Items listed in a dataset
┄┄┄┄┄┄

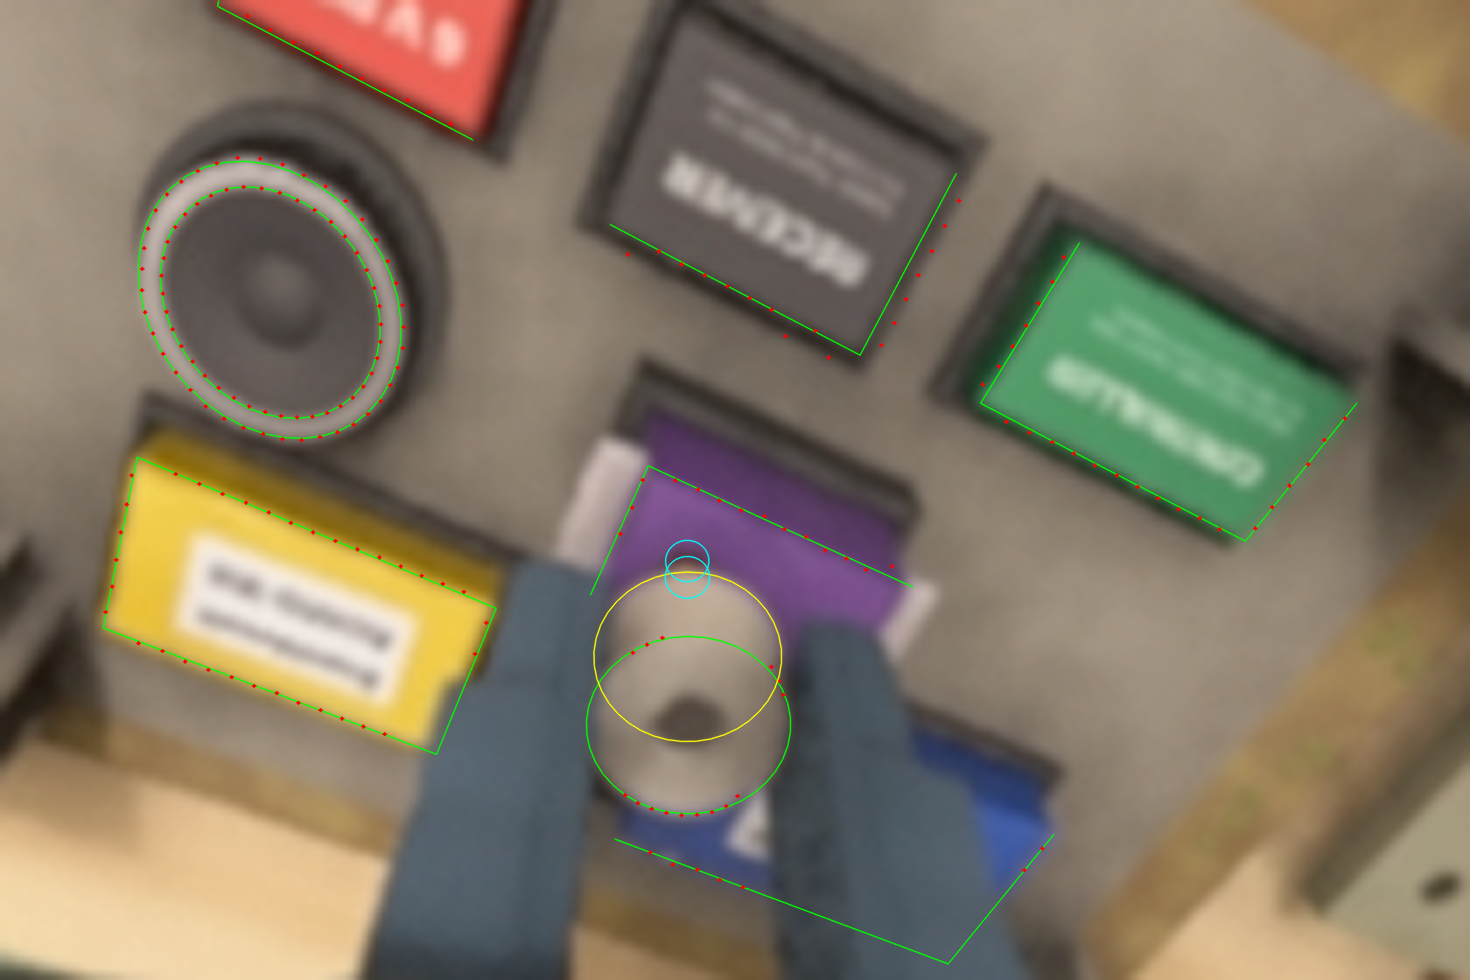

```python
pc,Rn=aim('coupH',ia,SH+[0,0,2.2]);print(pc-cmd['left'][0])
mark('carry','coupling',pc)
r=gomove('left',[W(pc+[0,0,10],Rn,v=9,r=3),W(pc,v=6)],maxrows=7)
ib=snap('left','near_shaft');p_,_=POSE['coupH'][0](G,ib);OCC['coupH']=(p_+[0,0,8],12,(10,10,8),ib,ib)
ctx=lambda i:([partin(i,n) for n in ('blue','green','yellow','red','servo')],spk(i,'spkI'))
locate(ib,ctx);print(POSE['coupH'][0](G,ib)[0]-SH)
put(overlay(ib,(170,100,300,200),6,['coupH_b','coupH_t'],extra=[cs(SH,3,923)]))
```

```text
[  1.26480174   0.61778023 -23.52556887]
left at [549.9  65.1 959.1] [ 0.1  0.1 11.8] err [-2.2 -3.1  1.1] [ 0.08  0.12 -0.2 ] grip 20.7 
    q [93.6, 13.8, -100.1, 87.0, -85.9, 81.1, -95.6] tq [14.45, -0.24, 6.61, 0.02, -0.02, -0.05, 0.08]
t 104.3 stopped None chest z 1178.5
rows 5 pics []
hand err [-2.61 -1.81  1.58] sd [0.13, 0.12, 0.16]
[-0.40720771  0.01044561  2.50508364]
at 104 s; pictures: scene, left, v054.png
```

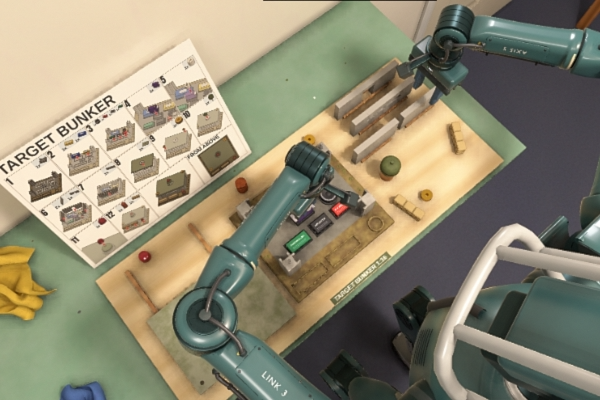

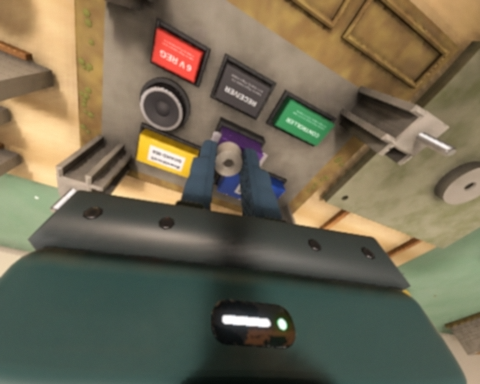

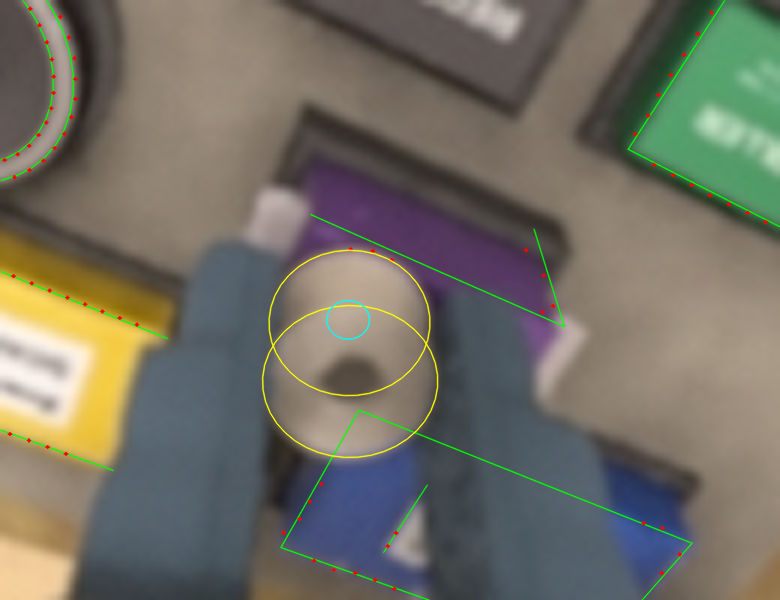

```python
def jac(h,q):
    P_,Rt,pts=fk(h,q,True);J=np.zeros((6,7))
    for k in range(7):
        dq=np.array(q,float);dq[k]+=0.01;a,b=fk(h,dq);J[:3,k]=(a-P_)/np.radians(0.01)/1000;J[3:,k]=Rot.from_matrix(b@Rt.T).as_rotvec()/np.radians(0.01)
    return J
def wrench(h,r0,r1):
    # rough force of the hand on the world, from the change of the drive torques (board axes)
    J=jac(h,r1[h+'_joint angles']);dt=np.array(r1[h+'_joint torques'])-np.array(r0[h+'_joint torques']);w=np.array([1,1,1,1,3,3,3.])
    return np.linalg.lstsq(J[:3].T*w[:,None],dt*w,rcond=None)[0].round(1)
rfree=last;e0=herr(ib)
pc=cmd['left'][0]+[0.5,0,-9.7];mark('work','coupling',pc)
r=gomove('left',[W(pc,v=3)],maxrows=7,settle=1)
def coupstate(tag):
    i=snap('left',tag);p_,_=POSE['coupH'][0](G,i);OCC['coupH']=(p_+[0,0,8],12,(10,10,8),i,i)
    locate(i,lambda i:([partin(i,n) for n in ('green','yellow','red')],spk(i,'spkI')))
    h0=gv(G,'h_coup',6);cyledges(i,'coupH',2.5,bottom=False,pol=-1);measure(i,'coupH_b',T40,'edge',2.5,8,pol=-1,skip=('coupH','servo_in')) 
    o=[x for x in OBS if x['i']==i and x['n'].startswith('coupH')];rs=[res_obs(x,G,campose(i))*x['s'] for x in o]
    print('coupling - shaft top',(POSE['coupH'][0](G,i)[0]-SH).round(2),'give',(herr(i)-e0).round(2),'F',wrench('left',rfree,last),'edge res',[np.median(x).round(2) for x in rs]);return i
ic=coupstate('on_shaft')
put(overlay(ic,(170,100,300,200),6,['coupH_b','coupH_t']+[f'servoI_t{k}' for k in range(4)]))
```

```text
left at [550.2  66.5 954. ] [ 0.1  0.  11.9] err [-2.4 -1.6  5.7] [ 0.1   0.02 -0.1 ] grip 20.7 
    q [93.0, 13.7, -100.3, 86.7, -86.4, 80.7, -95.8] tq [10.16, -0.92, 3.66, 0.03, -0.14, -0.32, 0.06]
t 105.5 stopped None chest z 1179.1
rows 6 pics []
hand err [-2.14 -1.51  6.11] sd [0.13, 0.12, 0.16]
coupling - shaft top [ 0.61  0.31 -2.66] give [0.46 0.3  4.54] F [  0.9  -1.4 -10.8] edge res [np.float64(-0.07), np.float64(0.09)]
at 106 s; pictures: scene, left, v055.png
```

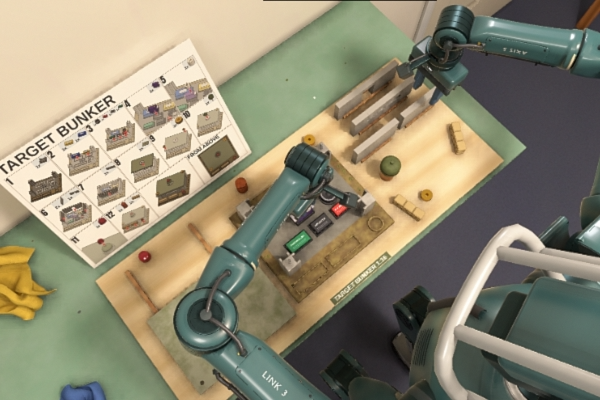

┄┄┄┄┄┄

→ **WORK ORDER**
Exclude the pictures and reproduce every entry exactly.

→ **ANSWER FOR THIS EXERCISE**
```python
pc,Rn=aim('coupH',ia,SH+[0,0,2.2]);print(pc-cmd['left'][0])
mark('carry','coupling',pc)
r=gomove('left',[W(pc+[0,0,10],Rn,v=9,r=3),W(pc,v=6)],maxrows=7)
ib=snap('left','near_shaft');p_,_=POSE['coupH'][0](G,ib);OCC['coupH']=(p_+[0,0,8],12,(10,10,8),ib,ib)
ctx=lambda i:([partin(i,n) for n in ('blue','green','yellow','red','servo')],spk(i,'spkI'))
locate(ib,ctx);print(POSE['coupH'][0](G,ib)[0]-SH)
put(overlay(ib,(170,100,300,200),6,['coupH_b','coupH_t'],extra=[cs(SH,3,923)]))
```

```text
[  1.26480174   0.61778023 -23.52556887]
left at [549.9  65.1 959.1] [ 0.1  0.1 11.8] err [-2.2 -3.1  1.1] [ 0.08  0.12 -0.2 ] grip 20.7 
    q [93.6, 13.8, -100.1, 87.0, -85.9, 81.1, -95.6] tq [14.45, -0.24, 6.61, 0.02, -0.02, -0.05, 0.08]
t 104.3 stopped None chest z 1178.5
rows 5 pics []
hand err [-2.61 -1.81  1.58] sd [0.13, 0.12, 0.16]
[-0.40720771  0.01044561  2.50508364]
at 104 s; pictures: scene, left, v054.png
```




```python
def jac(h,q):
    P_,Rt,pts=fk(h,q,True);J=np.zeros((6,7))
    for k in range(7):
        dq=np.array(q,float);dq[k]+=0.01;a,b=fk(h,dq);J[:3,k]=(a-P_)/np.radians(0.01)/1000;J[3:,k]=Rot.from_matrix(b@Rt.T).as_rotvec()/np.radians(0.01)
    return J
def wrench(h,r0,r1):
    # rough force of the hand on the world, from the change of the drive torques (board axes)
    J=jac(h,r1[h+'_joint angles']);dt=np.array(r1[h+'_joint torques'])-np.array(r0[h+'_joint torques']);w=np.array([1,1,1,1,3,3,3.])
    return np.linalg.lstsq(J[:3].T*w[:,None],dt*w,rcond=None)[0].round(1)
rfree=last;e0=herr(ib)
pc=cmd['left'][0]+[0.5,0,-9.7];mark('work','coupling',pc)
r=gomove('left',[W(pc,v=3)],maxrows=7,settle=1)
def coupstate(tag):
    i=snap('left',tag);p_,_=POSE['coupH'][0](G,i);OCC['coupH']=(p_+[0,0,8],12,(10,10,8),i,i)
    locate(i,lambda i:([partin(i,n) for n in ('green','yellow','red')],spk(i,'spkI')))
    h0=gv(G,'h_coup',6);cyledges(i,'coupH',2.5,bottom=False,pol=-1);measure(i,'coupH_b',T40,'edge',2.5,8,pol=-1,skip=('coupH','servo_in')) 
    o=[x for x in OBS if x['i']==i and x['n'].startswith('coupH')];rs=[res_obs(x,G,campose(i))*x['s'] for x in o]
    print('coupling - shaft top',(POSE['coupH'][0](G,i)[0]-SH).round(2),'give',(herr(i)-e0).round(2),'F',wrench('left',rfree,last),'edge res',[np.median(x).round(2) for x in rs]);return i
ic=coupstate('on_shaft')
put(overlay(ic,(170,100,300,200),6,['coupH_b','coupH_t']+[f'servoI_t{k}' for k in range(4)]))
```

```text
left at [550.2  66.5 954. ] [ 0.1  0.  11.9] err [-2.4 -1.6  5.7] [ 0.1   0.02 -0.1 ] grip 20.7 
    q [93.0, 13.7, -100.3, 86.7, -86.4, 80.7, -95.8] tq [10.16, -0.92, 3.66, 0.03, -0.14, -0.32, 0.06]
t 105.5 stopped None chest z 1179.1
rows 6 pics []
hand err [-2.14 -1.51  6.11] sd [0.13, 0.12, 0.16]
coupling - shaft top [ 0.61  0.31 -2.66] give [0.46 0.3  4.54] F [  0.9  -1.4 -10.8] edge res [np.float64(-0.07), np.float64(0.09)]
at 106 s; pictures: scene, left, v055.png
```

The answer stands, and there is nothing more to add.